Pada masa itu, kemajuan terasa merata pada bidang politik, keagamaan dan perniagaan. Hal itu disampaikan peneliti Manuskrip Cirebon, Mahrus, kepada Republika.co.id.
Dia menyampaikan beberapa hasil penelitiannya atas teks-teks dari abad silam. Menurut dia, pelabuhan Cirebon diduga didirikan seiring dengan terbentuknya Cirebon sekitar tahun 1371.

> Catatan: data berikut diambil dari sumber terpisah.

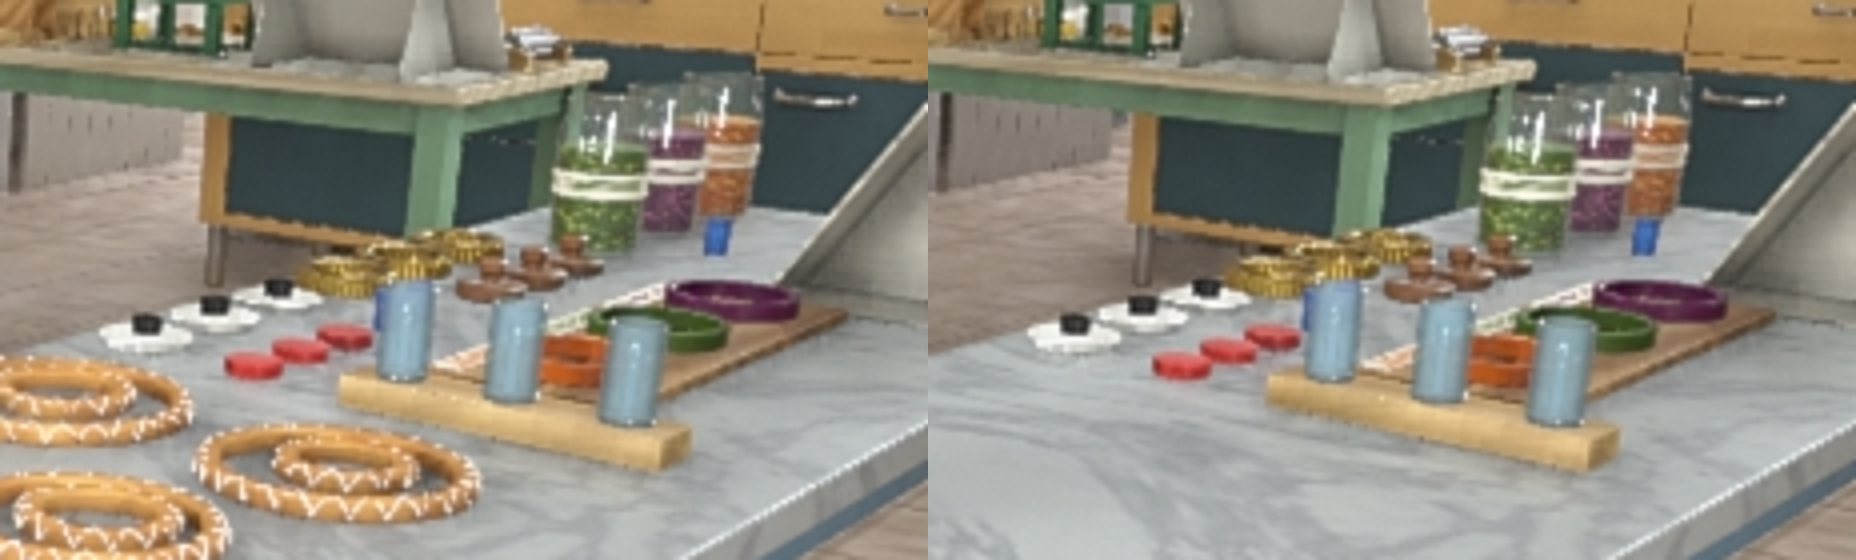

Sebagai kota pesisir, Cirebon menjadi pusat perdagangan untuk daerah-daerah sekitarnya pada masa itu. Kota yang kini bagian dari Provinsi Jawa Barat itu juga menjadi pelabuhan terpenting di pantai utara Jawa (Pantura), selain Jakarta dan Semarang.
"Pelabuhan Cirebon merupakan pelabuhan yang memiliki peran strategis dalam hal perdagangan sejak masa Syekh Syarif Hidayatullah masih berkuasa," kata Mahrus saat berbincang-bincang dengan Republika.co.id, Selasa (25/6) malam.
Dia menceritakan, pada masa Syekh Syarif Hidayatullah, Cirebon dikenal juga sebagai Jalur Sutra. Adanya Pelabuhan Muara Jati Cirebon yang berada di lalu lintas utama kawasan tersebut telah menjadi arena perdagangan internasional.
Pelabuhan yang ramai dan perannya sebagai jalur utama transportasi yang menghubungkan wilayah-wilayah lain menyebabkan masyarakat Cirebon tampil dengan keterbukaan. Cirebon menjadi tempat persinggahan bagi setiap budaya, gerakan dan pemikiran yang pernah melintasi wilayah tersebut.
Menurut Mahrus, sikap yang terbuka seperti itu juga terdapat dalam diri Syekh Syarif Hidayatullah selama memimpin di Cirebon. Pusat Kesultanan Cirebon berada di Keraton Pakungwati (sekarang berganti nama menjadi Keraton Kasepuhan).
"Di istana itulah Syekh Syarif Hidayatullah memulai, membangun dan mengembangkan Kesultanan Cirebon sampai dengan pengunduran dirinya," terang Mahrus.
Ia menerangkan, pada masa lalu kapal-kapal asing yang mengangkut barang-barang niaga pernah meramaikan pelabuhan Cirebon.
Pemandangan seperti itu masih dapat ditemui hingga saat ini. Pada sore hari, dapat disaksikan puluhan kapal besar tengah bersandar di dermaga. Namun, perkembangan pelabuhan paling pesat terjadi pada abad ke-19 bersamaan dengan berlangsungnya era kolonialisme.
Mahrus juga menyampaikan, menurut Singgih Tri Sulistiono, penyebaran Islam ke daerah Babadan, Kuningan, Indramayu dan Karawang terjadi dengan damai tanpa kekerasan. Mungkin langkah tersebut bisa ditafsirkan sebagai upaya Cirebon untuk memperkuat posisinya di bidang perdagangan dan pelayaran. Caranya dengan menguasai daerah pedalaman yang menjadi sumber penghasil komoditas perdagangan seperti beras dan kayu. Daerah pedalaman juga menjadi tempat mensuplai barang-barang dari luar.